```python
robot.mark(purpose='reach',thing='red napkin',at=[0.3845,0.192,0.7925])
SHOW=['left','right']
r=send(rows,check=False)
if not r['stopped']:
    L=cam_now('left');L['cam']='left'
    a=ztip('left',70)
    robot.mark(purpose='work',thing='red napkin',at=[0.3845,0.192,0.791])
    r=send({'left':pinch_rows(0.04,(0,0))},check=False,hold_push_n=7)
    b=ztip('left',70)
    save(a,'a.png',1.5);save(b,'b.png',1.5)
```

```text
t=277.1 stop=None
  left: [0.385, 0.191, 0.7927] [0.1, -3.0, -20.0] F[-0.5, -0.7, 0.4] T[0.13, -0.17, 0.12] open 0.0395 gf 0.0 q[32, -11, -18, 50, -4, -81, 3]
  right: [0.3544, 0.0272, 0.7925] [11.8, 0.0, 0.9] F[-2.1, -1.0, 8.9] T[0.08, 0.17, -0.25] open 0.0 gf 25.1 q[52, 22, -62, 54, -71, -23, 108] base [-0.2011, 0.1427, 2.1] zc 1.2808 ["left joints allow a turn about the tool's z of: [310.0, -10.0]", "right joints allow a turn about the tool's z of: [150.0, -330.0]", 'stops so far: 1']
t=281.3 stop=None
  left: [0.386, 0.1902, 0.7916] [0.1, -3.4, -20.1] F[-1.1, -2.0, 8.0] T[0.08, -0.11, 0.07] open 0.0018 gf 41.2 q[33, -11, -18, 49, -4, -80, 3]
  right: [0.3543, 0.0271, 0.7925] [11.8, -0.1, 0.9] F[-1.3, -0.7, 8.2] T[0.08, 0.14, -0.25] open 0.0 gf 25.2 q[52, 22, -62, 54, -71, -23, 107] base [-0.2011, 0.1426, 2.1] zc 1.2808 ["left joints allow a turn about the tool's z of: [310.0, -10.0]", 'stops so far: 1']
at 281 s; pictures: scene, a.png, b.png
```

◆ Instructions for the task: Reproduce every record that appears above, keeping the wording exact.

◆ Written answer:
```python
robot.mark(purpose='reach',thing='red napkin',at=[0.3845,0.192,0.7925])
SHOW=['left','right']
r=send(rows,check=False)
if not r['stopped']:
    L=cam_now('left');L['cam']='left'
    a=ztip('left',70)
    robot.mark(purpose='work',thing='red napkin',at=[0.3845,0.192,0.791])
    r=send({'left':pinch_rows(0.04,(0,0))},check=False,hold_push_n=7)
    b=ztip('left',70)
    save(a,'a.png',1.5);save(b,'b.png',1.5)
```

```text
t=277.1 stop=None
  left: [0.385, 0.191, 0.7927] [0.1, -3.0, -20.0] F[-0.5, -0.7, 0.4] T[0.13, -0.17, 0.12] open 0.0395 gf 0.0 q[32, -11, -18, 50, -4, -81, 3]
  right: [0.3544, 0.0272, 0.7925] [11.8, 0.0, 0.9] F[-2.1, -1.0, 8.9] T[0.08, 0.17, -0.25] open 0.0 gf 25.1 q[52, 22, -62, 54, -71, -23, 108] base [-0.2011, 0.1427, 2.1] zc 1.2808 ["left joints allow a turn about the tool's z of: [310.0, -10.0]", "right joints allow a turn about the tool's z of: [150.0, -330.0]", 'stops so far: 1']
t=281.3 stop=None
  left: [0.386, 0.1902, 0.7916] [0.1, -3.4, -20.1] F[-1.1, -2.0, 8.0] T[0.08, -0.11, 0.07] open 0.0018 gf 41.2 q[33, -11, -18, 49, -4, -80, 3]
  right: [0.3543, 0.0271, 0.7925] [11.8, -0.1, 0.9] F[-1.3, -0.7, 8.2] T[0.08, 0.14, -0.25] open 0.0 gf 25.2 q[52, 22, -62, 54, -71, -23, 107] base [-0.2011, 0.1426, 2.1] zc 1.2808 ["left joints allow a turn about the tool's z of: [310.0, -10.0]", 'stops so far: 1']
at 281 s; pictures: scene, a.png, b.png
```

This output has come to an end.